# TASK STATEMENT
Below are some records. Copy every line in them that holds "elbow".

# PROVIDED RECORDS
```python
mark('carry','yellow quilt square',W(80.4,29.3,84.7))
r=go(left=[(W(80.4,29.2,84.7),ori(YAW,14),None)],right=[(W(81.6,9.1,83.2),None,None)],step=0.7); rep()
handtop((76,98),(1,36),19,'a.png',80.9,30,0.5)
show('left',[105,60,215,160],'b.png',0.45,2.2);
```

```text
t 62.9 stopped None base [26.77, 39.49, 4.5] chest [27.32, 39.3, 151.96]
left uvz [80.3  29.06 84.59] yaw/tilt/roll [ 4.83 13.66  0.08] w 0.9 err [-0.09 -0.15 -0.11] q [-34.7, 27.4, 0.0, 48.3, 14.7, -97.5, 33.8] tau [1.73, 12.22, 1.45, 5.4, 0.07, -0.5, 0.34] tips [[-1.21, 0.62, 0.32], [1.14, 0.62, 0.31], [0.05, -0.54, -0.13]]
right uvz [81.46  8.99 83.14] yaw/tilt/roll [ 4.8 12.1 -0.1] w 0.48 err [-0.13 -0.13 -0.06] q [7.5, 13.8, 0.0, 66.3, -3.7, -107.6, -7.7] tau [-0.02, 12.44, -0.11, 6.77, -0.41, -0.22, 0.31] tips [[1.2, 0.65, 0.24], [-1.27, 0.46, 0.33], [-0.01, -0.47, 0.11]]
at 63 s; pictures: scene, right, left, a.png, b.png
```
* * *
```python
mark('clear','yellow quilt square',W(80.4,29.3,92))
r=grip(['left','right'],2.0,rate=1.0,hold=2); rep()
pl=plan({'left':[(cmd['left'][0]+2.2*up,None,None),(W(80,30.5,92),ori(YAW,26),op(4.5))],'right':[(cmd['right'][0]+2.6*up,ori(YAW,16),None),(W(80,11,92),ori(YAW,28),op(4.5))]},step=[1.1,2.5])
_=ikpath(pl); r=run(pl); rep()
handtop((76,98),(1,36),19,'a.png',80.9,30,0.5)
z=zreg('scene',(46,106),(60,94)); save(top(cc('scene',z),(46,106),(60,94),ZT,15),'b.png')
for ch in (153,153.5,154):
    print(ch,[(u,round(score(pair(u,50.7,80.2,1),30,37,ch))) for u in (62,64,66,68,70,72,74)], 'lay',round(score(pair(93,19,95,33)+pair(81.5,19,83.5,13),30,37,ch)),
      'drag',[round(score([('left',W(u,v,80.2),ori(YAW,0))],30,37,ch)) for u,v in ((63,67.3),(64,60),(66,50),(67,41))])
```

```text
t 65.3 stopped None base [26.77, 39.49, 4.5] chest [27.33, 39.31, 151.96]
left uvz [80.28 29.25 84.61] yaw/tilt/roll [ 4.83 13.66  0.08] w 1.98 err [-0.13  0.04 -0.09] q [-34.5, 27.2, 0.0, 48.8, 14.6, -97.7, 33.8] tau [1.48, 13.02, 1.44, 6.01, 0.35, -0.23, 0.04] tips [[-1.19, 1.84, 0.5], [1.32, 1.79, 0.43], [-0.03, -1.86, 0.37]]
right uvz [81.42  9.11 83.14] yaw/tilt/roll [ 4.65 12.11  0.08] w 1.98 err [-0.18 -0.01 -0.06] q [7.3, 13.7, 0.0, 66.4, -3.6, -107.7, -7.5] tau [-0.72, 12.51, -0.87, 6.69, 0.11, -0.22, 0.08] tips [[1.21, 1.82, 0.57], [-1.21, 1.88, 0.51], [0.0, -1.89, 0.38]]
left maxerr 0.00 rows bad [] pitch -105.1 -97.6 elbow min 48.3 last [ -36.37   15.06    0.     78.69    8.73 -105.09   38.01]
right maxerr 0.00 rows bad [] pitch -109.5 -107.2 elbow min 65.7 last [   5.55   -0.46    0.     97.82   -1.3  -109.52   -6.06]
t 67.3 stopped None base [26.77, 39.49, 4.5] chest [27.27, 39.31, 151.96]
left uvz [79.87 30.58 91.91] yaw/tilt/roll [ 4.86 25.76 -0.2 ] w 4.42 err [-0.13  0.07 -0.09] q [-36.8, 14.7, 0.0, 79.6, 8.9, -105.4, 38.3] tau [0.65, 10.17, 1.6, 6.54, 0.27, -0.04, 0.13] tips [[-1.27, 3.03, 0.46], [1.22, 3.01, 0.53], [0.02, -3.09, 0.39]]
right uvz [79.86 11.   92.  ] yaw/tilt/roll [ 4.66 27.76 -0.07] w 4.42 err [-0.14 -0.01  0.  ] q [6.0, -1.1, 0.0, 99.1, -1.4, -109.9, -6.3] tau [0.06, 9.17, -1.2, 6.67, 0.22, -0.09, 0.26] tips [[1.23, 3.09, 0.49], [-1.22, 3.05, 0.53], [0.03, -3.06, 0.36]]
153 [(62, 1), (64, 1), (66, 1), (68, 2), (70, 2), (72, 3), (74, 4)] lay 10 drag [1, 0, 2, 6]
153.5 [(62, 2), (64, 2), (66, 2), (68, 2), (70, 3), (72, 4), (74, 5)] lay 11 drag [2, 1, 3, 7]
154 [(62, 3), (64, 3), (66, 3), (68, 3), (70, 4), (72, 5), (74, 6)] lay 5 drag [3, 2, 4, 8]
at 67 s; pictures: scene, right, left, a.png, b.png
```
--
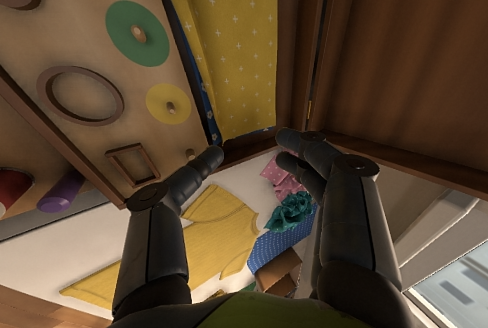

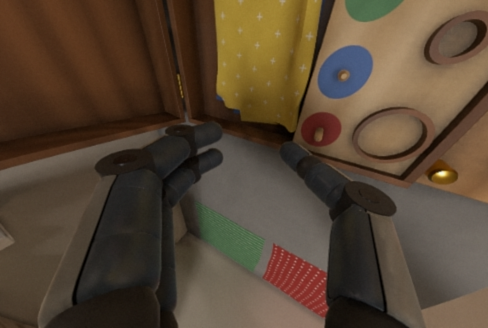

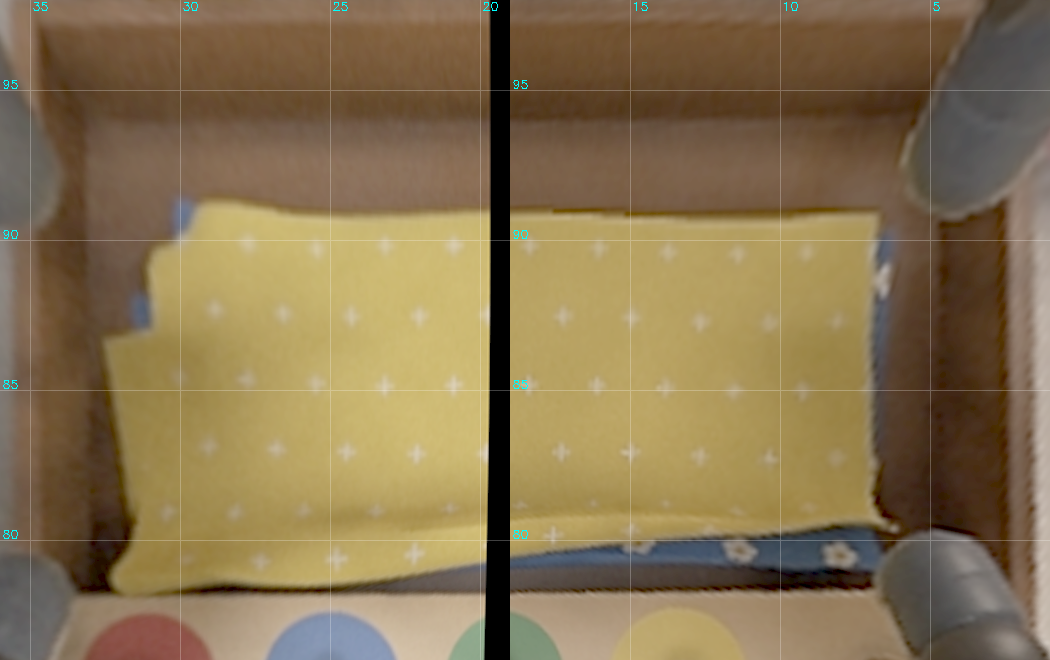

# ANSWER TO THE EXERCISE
left maxerr 0.00 rows bad [] pitch -105.1 -97.6 elbow min 48.3 last [ -36.37   15.06    0.     78.69    8.73 -105.09   38.01]
right maxerr 0.00 rows bad [] pitch -109.5 -107.2 elbow min 65.7 last [   5.55   -0.46    0.     97.82   -1.3  -109.52   -6.06]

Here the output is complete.